BALTIMORE (WJZ) — The state says they’re needed for safety. Turns out those work zone cameras are also good at making money—and a lot of it.

Alex DeMetrick has the numbers and a proposal that could limit those automated tickets.

It’s a question of timing and whether it’s fair to keep those cameras clicking around the clock.

Some speed cameras move from work zone to work zone. Go 12 miles over the posted limit and you get a ticket.

“On the Beltway, 695. Hate ’em. Absolutely hate ’em,” said Vicky Richards.

According to AAA, last year, almost half a million drivers were nabbed by the cameras, generating $19 million in fines. Altogether, nearly one million tickets have gone out since the program began in 2009.

State Highways says it’s about worker safety, not money. But the cameras are still operating after the workers have gone home.

“They shouldn’t be on at night when no one’s working in the area. It doesn’t make sense,” said Steve Weidle.

According to an earlier study, 63 percent of the work zone tickets were issued when no one was working.

“I’m not crazy about speed cameras on highways, but I do understand in a construction zone where there’s active construction,” said Senator Jim Brochin.

Brochin will introduce legislation about turning the cameras off if no one’s working.

“So it’s tweaking and it just says when workers are present or at least one worker is present,” Brochin said.

But AAA says even idle work zones pose a risk with new traffic patterns and lane shifting. And not all drivers are opposed to the cameras.

“Encourages people to obey the laws and keep themselves and other people safe. I like that,” said Fred Weinstein.

AAA says slowing down in work zones at all times is backed by studies showing four out of every five injuries in a work area is to those inside the car.

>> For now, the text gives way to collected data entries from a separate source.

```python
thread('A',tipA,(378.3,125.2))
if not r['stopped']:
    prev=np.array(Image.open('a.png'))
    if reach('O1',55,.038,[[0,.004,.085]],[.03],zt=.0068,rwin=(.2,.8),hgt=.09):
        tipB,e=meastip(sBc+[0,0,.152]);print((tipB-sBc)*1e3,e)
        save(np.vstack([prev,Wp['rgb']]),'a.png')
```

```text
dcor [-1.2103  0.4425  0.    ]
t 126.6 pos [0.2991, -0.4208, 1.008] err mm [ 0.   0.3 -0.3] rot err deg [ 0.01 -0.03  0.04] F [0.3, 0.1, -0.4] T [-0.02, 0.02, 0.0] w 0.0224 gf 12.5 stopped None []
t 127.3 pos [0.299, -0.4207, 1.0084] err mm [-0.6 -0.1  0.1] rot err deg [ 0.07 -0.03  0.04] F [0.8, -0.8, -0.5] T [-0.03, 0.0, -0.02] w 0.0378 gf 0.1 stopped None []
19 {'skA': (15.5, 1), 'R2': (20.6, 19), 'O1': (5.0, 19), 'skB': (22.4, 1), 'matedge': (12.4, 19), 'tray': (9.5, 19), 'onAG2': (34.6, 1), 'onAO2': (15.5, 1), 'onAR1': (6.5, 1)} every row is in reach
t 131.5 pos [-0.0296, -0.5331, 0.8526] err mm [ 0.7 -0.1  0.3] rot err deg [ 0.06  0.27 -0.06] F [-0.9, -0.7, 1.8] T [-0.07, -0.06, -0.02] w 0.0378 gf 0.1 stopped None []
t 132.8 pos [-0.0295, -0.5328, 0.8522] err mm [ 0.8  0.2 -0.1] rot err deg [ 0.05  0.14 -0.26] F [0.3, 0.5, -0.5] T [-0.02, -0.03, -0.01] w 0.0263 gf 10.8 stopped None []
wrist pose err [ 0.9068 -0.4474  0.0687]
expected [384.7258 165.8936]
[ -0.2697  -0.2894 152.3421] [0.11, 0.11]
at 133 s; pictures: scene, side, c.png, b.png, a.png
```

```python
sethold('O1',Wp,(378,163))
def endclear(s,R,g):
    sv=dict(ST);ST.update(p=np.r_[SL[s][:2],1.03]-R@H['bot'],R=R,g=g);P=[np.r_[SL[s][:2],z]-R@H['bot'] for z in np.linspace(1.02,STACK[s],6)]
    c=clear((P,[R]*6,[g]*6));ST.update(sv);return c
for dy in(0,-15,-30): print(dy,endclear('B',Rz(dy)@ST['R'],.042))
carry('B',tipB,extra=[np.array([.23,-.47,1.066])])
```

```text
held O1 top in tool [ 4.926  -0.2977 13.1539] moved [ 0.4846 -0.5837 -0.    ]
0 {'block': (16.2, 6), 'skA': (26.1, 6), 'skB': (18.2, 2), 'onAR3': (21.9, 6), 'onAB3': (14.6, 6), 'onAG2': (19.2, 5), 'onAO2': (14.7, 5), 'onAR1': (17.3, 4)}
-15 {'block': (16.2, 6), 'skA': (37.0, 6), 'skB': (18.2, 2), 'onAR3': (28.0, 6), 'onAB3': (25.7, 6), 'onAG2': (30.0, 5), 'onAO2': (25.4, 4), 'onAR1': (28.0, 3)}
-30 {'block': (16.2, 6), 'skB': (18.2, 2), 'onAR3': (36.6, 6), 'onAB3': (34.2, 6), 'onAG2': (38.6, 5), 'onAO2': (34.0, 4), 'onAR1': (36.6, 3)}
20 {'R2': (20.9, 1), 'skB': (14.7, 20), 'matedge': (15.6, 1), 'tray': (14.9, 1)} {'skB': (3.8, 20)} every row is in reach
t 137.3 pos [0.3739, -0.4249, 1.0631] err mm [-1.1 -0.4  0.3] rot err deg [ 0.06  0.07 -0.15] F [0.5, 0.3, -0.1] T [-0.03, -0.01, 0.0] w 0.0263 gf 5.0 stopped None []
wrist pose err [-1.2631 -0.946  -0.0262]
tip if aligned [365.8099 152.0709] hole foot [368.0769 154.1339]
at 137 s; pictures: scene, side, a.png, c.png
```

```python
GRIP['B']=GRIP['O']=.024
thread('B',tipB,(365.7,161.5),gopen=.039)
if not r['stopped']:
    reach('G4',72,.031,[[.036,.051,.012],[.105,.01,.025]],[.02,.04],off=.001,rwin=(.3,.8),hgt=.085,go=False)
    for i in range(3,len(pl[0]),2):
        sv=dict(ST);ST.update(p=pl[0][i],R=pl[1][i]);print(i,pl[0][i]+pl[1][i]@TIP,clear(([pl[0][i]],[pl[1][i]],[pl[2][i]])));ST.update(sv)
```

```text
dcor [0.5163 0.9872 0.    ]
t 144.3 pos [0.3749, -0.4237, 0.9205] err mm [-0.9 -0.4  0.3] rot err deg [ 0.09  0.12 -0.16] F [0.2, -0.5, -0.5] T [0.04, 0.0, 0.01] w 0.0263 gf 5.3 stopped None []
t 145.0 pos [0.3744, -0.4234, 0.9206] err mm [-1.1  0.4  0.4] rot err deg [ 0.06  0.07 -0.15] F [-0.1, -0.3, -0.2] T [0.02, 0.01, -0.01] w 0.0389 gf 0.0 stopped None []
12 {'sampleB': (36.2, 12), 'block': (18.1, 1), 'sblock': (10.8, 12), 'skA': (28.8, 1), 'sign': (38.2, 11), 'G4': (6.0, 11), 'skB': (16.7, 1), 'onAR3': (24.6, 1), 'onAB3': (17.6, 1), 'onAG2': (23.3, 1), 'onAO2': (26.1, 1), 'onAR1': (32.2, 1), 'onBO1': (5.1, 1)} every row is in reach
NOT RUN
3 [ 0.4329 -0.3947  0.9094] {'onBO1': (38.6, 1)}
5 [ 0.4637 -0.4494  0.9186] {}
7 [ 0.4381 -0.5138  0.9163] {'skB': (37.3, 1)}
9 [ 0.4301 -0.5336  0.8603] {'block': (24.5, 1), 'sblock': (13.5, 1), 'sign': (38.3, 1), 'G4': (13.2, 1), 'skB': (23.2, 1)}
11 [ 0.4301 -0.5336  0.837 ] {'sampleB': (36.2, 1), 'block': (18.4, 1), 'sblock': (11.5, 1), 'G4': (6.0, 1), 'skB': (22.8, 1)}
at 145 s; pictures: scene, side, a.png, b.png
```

 Brochin plans to introduce his bill limiting work zone cameras to working hours Tuesday in Annapolis.

Comments (5)
  1. outkasts says:

    24hrs a day and 19 million dollars and owemalley keep adding more taxes

  2. BCoFD says:

    Everyone knows where they are now, its you’re own fault if you get a ticket. I know, I think I have two on the way. 19 million for the state can’t hurt right now, I vote leave them up for those who refuse to acknowledge they exist. I’m not a sore loser for getting the tickets, I knew the cameras we’re there.

  3. RavenLude says:

    owemalley revenue cameras…….it has nothing to do w/ safety

    1. fred says:

      Logically you cannot make that statement, you are clueless to the results to compare to if they were never instituted to begin with. But then I suppose making no sense at all is the thing these days. Carry on, sorry.

  4. Ricci Adams says:

    Don’t add any more limits. Figures as soon as the members of the General Assembly start getting tickets that want to limit the issuance of tickets. Seriously, since they don’t get to tell the cops who they are, they do not get off being issued a ticket.

    They already allows us to go up to 11 mph over the posted speed limit. It does not matter if there is no one working the speed limit should be reduced. There are shifts in traffic patterns and lanes, jersey walls, and other driving difficulties in work areas that require the speed reduction. There are plenty of bad drivers in Maryland were we need the speed restrictions in these areas.